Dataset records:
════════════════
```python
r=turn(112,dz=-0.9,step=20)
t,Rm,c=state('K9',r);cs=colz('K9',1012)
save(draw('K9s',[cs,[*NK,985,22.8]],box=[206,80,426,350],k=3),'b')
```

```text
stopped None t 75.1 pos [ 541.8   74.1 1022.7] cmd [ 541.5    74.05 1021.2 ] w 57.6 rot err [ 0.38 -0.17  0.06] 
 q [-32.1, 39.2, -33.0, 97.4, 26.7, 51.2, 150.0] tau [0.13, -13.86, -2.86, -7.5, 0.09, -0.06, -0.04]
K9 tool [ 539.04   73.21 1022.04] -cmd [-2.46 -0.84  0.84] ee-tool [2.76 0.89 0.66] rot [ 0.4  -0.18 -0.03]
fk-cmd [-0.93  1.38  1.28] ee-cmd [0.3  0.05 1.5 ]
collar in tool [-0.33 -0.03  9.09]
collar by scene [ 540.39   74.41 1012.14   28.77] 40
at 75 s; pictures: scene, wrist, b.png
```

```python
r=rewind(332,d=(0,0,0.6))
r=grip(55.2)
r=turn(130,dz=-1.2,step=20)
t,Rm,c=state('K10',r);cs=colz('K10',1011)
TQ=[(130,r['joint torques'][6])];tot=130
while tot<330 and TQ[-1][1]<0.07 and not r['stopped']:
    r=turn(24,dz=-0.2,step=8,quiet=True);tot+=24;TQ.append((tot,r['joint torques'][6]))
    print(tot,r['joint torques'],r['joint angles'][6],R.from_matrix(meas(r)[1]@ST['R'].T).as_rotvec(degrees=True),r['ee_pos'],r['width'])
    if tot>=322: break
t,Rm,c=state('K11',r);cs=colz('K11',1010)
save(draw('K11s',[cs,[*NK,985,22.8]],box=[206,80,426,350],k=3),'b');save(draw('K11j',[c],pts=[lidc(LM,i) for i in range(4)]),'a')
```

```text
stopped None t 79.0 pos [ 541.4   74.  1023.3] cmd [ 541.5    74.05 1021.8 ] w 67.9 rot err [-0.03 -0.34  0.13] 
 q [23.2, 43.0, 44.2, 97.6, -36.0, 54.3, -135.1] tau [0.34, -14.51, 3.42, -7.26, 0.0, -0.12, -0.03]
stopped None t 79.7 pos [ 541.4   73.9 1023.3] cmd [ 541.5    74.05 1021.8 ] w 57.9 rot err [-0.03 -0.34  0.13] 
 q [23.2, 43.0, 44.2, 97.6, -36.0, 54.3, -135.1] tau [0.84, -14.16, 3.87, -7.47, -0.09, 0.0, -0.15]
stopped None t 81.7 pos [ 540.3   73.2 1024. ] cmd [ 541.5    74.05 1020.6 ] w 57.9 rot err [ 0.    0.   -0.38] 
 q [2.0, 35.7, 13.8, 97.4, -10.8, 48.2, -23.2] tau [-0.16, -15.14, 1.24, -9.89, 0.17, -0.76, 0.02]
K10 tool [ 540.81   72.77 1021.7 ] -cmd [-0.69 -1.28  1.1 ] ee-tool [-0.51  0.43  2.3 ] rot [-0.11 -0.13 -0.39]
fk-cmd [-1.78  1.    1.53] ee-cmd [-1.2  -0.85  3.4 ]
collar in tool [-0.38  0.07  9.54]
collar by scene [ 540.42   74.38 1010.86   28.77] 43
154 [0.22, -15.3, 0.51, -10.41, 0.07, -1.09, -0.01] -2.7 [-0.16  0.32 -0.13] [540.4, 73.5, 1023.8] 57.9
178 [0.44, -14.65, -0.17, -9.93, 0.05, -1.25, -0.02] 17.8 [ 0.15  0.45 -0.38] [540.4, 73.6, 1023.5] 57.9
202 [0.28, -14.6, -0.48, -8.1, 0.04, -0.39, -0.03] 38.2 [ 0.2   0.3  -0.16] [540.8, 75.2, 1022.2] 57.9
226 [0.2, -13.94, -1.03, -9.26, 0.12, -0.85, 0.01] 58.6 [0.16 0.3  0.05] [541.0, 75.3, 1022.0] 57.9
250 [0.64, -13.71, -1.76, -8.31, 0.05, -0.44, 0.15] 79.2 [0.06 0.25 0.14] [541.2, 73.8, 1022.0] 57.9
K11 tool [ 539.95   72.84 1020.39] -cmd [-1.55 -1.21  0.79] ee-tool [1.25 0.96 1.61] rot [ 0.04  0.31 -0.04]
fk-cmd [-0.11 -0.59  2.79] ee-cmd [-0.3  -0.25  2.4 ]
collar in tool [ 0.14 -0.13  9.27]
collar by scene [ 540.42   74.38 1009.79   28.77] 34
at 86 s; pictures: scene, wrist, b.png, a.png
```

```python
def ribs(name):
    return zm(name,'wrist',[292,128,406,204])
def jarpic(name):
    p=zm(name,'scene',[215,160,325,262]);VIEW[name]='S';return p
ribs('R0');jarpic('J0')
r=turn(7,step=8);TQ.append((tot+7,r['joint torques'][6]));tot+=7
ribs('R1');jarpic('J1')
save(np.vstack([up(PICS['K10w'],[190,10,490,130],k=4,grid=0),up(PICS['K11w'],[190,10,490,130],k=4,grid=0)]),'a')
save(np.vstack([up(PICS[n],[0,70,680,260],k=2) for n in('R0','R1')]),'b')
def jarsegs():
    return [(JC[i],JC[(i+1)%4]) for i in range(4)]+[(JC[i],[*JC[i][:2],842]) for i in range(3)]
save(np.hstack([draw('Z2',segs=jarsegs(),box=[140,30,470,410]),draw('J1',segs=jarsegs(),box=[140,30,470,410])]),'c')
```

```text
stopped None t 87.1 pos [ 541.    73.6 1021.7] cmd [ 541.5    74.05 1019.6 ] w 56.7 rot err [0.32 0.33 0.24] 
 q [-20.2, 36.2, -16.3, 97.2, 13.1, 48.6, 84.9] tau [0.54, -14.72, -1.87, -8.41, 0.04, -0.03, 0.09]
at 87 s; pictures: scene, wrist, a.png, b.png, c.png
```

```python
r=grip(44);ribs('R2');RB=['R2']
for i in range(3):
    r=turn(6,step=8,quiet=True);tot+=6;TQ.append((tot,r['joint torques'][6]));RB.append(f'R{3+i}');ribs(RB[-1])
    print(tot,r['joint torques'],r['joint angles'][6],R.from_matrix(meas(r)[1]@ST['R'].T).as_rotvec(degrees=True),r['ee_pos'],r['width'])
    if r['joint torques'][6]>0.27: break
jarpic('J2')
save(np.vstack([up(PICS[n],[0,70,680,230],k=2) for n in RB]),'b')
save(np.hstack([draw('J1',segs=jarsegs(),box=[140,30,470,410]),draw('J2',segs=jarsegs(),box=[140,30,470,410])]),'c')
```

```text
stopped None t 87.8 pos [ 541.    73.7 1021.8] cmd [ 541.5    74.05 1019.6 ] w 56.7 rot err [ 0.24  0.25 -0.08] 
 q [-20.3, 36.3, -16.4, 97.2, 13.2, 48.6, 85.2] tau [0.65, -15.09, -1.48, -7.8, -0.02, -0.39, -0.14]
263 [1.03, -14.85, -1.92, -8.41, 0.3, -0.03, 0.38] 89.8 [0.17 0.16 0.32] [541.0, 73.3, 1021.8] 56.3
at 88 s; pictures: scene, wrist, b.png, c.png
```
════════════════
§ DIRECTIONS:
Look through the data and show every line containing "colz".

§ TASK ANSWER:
t,Rm,c=state('K9',r);cs=colz('K9',1012)
t,Rm,c=state('K10',r);cs=colz('K10',1011)
t,Rm,c=state('K11',r);cs=colz('K11',1010)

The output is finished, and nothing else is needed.